Entscheidungsstichwort (Thema)
Krankenversicherung. Apotheker. Arzneimittelabgabe. Ermittlung des Herstellerabgabepreises. öffentlich-rechtlicher Erstattungsanspruch. Verhältnis zwischen landesrechtlichen Verträgen und Rahmenverträgen
Orientierungssatz
1. Eine Zahlungsklage einer Apotheke gegen eine Krankenkasse auf Rückzahlung aufgerechneter Vergütungsbeträge ist im Rahmen des von der Rechtsprechung des Bundessozialgerichts entwickelten öffentlich-rechtlichen Erstattungsanspruchs zu beurteilen (vgl BSG vom 28.9.2010 - B 1 KR 3/10 R = BSGE 106, 303 = SozR 4-2500 § 129 Nr 6).
2. Gegenüber landesrechtlichen Verträgen sind Rahmenverträge nach § 129 Abs 2 SGB 5 als höherrangiges Recht anzusehen. Denn nach § 129 Abs 5 S 1 SGB 5 können in den Verträgen auf Landesebene nur ergänzende, nicht aber vom Rahmenvertrag abweichende (nur anders für einen Sonderfall in § 129 Abs 5 S 4) oder diesem widersprechende Regelungen getroffen werden.
3. Zur Frage der Ermittlung des "Herstellerabgabepreises" in einem Arzneimittelliefervertrag (hier zwischen dem Landesapothekenverband Niedersachsen eV und den Landesverbänden der Krankenkassen Niedersachsen) bei der Kürzung von Arzneimittelabrechnungen durch die Krankenkasse im Wege der sog Retaxierung.
Tenor
Die Berufung wird mit der Maßgabe zurückgewiesen, dass die Beklagte an den Kläger einen Betrag von 20.141,60 Euro nebst Zinsen in Höhe von jeweils 5%-Punkten über dem Basiszinssatz aus 5.253,60 Euro seit dem 17. Juni 2006 und aus weiteren 14.888,00 Euro seit dem 8. Januar 2007 zu zahlen hat.
Die Beklagte trägt auch die Kosten des Berufungsverfahrens.
Die Revision wird nicht zugelassen.
Der Streitwert des Berufungsverfahrens wird auf 20.141,60 Euro festgesetzt.
Tatbestand
Der Kläger ist Inhaber und Leiter der Apotheke "A." in I. Er macht gegen die Beklagte einen Zahlungsanspruch geltend, nachdem diese seine Arzneimittelabrechnungen im Wege der sogenannten Retaxation gekürzt hat.
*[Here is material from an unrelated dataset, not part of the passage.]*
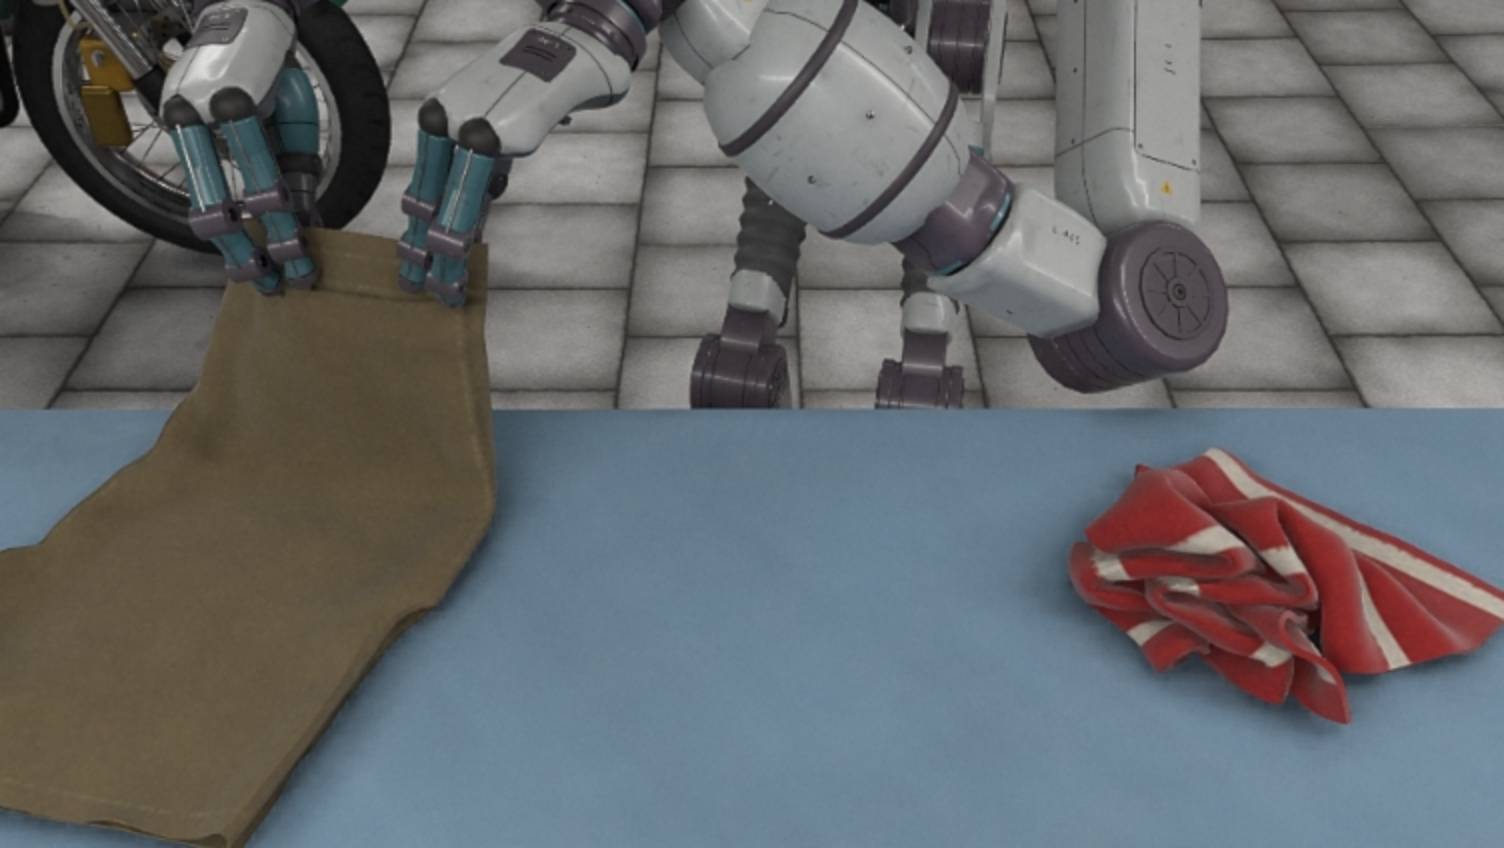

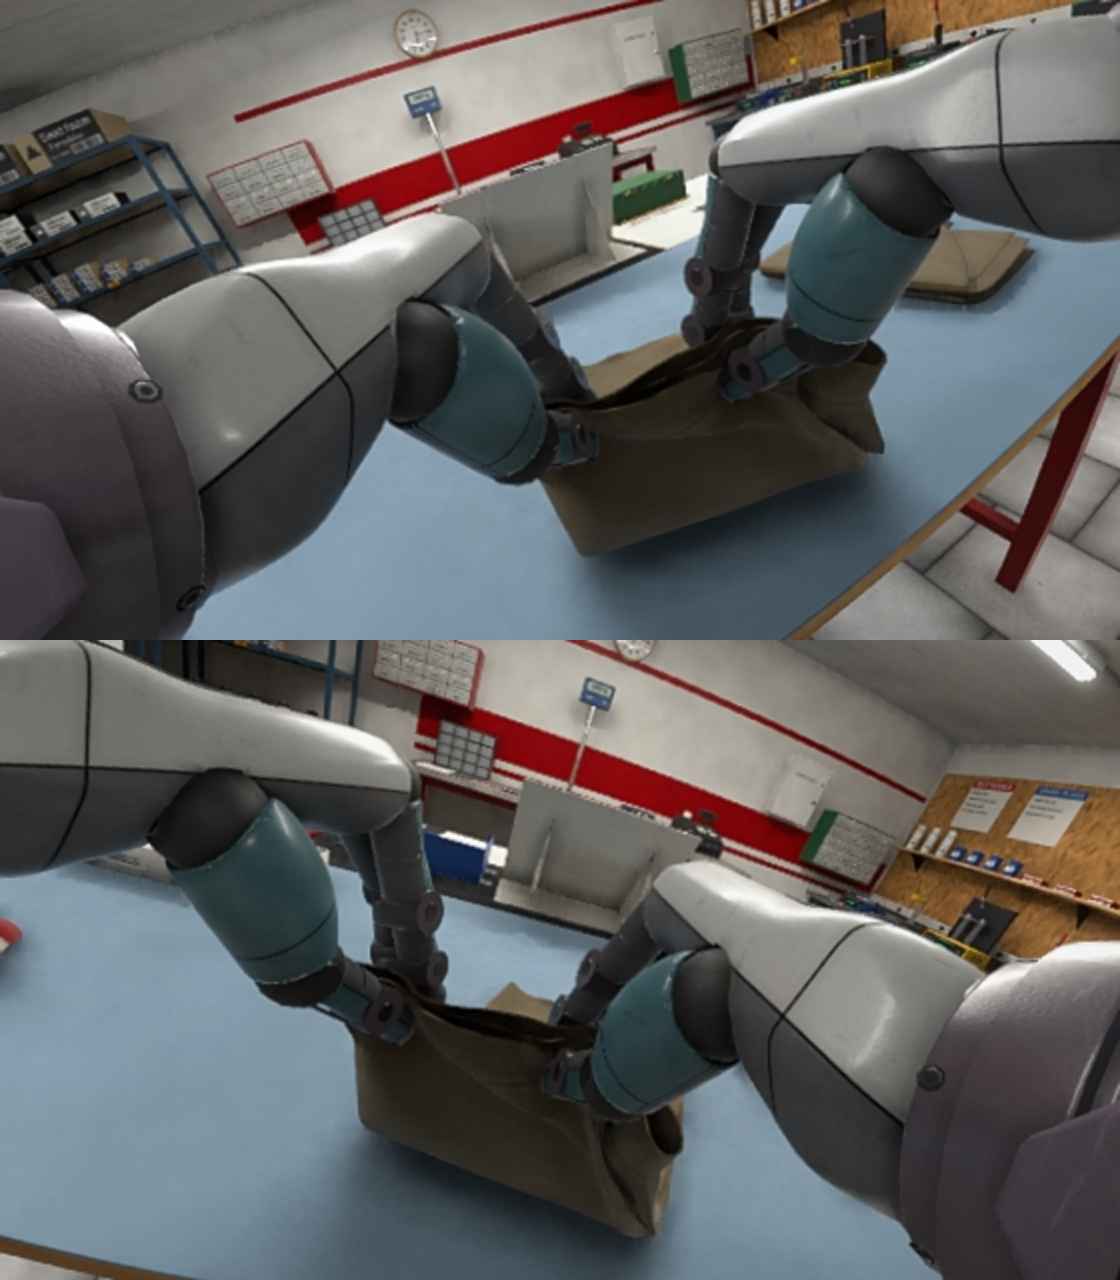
Es ist ein Betrag in Höhe von 20.141,60 € streitig.
Grundlage der Beanstandung durch die Beklagte waren die von dem Kläger an den bei der Beklagten krankenversicherten M. J. abgegebenen verschreibungspflichtigen Arzneimittel "Beriate P 1000 IE ". Bei diesem Arzneimittel handelt es sich um ein aus humanem Plasma gewonnenen Präparat, das als blutstillendes Mittel zur intravenösen Anwendung bei angeborenem Blutgerinnungsfaktor VIII (Bluterkrankheit) angewendet wird.
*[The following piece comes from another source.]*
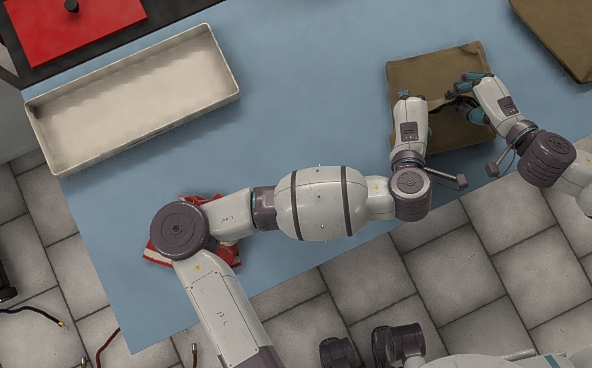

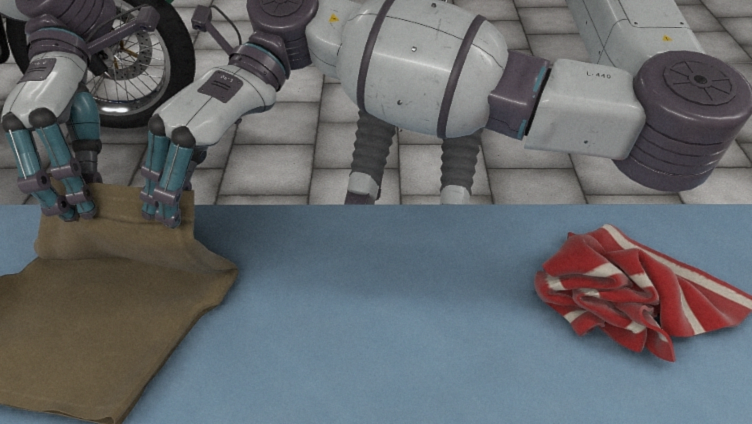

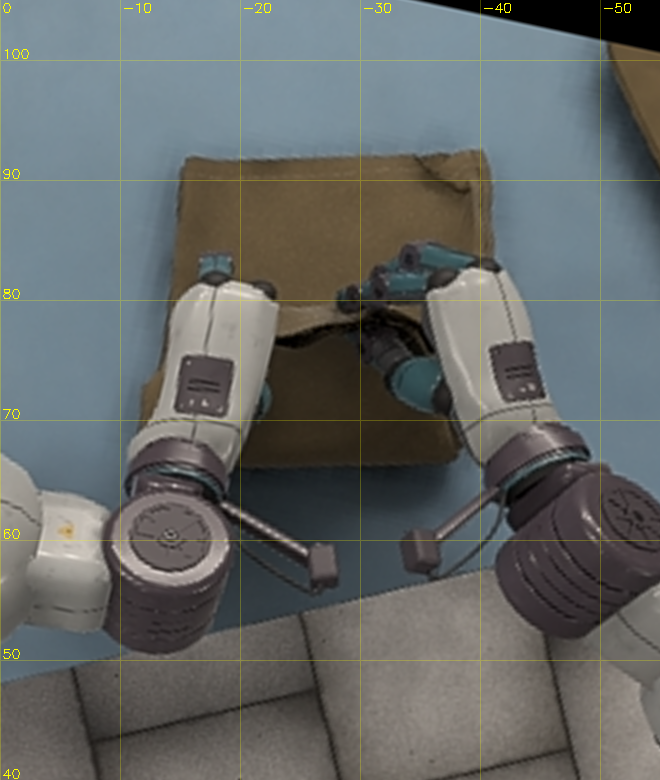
Der Kläger gab im August 2004 20 Ampullen "Beriate P 1000 IE " und im September 2004 40 weitere Ampullen des Medikaments an den Versicherten ab und stellte der Beklagten dafür 57.789,00 € (963,15 € pro Ampulle) in Rechnung. Dabei ermittelte der Kläger seinen Preis auf der Grundlage der Preisangaben in der "Großen Deutschen Spezialitätentaxe" (Lauer-Taxe) zum Herstellerabgabepreis (= "EK: 803,00"). Dem EK von 803,00 € setzte der Kläger einen Aufschlag von 3,4 % netto entsprechend § 6 Abs. 3 c) des Arznei-Liefervertrages - ALV - und die gesetzliche Mehrwertsteuer in Höhe von 16 % hinzu. Danach ergab sich der Kaufpreis von 963,15 € (= 803,00 € + 3,4 % + 16 % MwSt).
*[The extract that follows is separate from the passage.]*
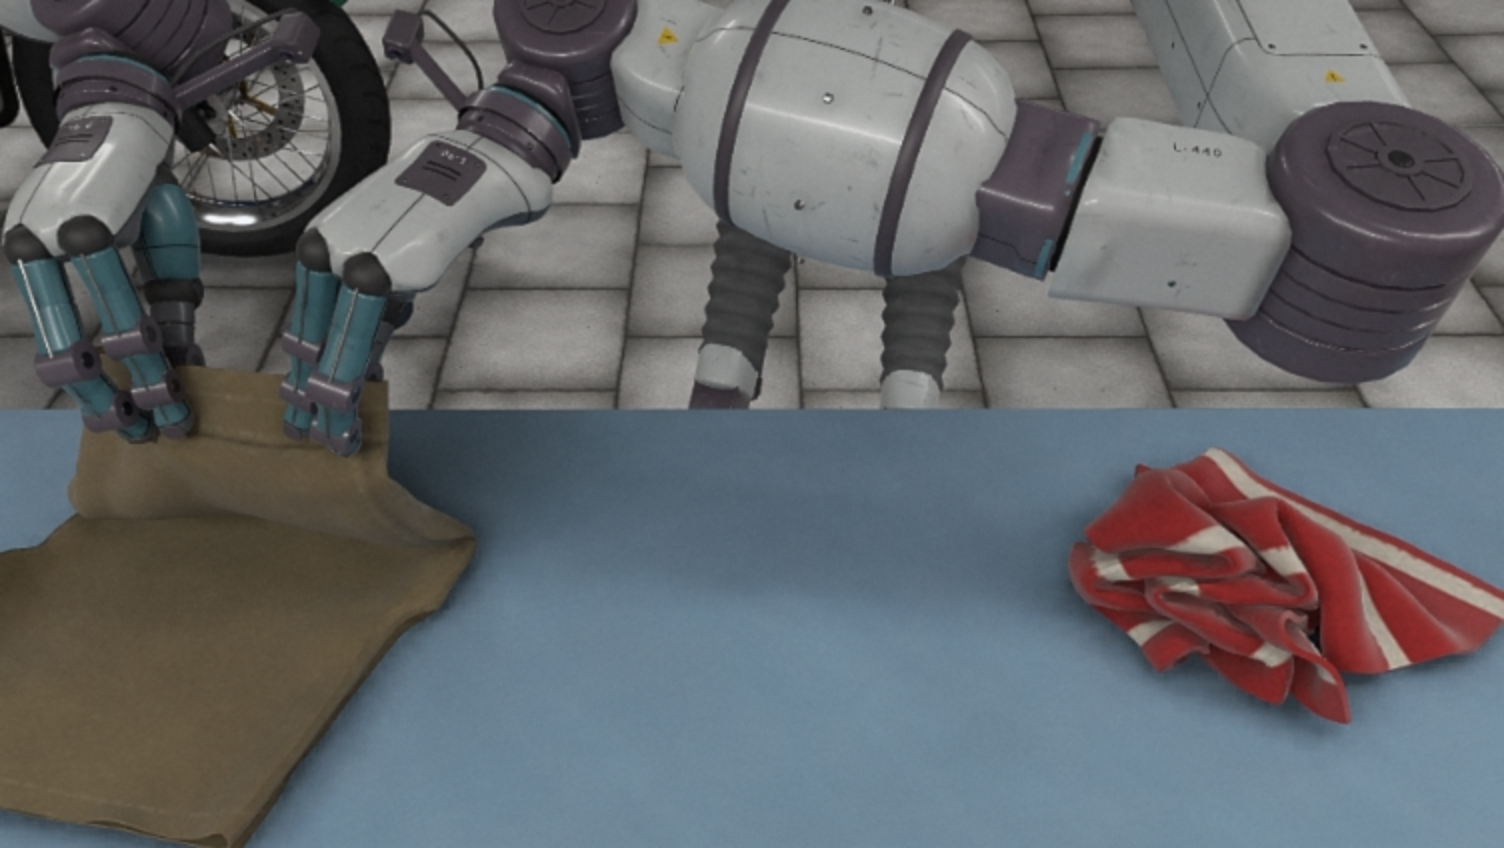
Mit Schreiben vom 17. Juni 2005 beanstandete die Beklagte diese Berechnungsweise und forderte vom Kläger zu den ärztlichen Verordnungen die Rechnungskopien an. Der Kläger erhob daraufhin über den Landesapothekenverband Niedersachsen e.V. Einspruch gegen die "Tax-Beanstandung", wobei er darauf hinwies, dass nach § 4 Abs. 2 des ALV die Krankenkasse nur dann berechtigt sei, Rechnungskopien der Lieferfirma anzufordern, wenn es sich um Artikel handele, die weder in der "Lauer-Taxe" noch in den Anlagen zum ALV mit einem Einkaufspreis aufgeführt seien. Für Beriate P sei jedoch in der "Lauer-Taxe" ein Einkaufspreis hinterlegt. Dementsprechend sei auch die Taxbeanstandung nicht gerechtfertigt. Demgegenüber vertrat die Beklagte mit Schreiben vom 22. September 2005 die Auffassung, dass für die Preisberechnung der Blutkonzentrate, die nicht unter die Arzneimittelpreisverordnung fielen, nicht § 6 Abs. 1 des ALV, sondern die Absätze 2 und 3c der vorgenannten Regelung anzuwenden seien. Nachdem der Kläger die angeforderten Rechnungskopien übersandt hatte, kürzte die Beklagte die Rechnung des Klägers mit einem Betrag in Höhe von 5.253,60 € und teilte dies dem Kläger mit Schreiben vom 4. November 2005 mit. Den vom Kläger am 19. Dezember 2005 erhobenen Einspruch wies ist die Beklagte am 10. Januar 2006 zurück; sie verrechnete am 17. Juni 2006 den Absetzungsbetrag mit einer Forderung des Klägers.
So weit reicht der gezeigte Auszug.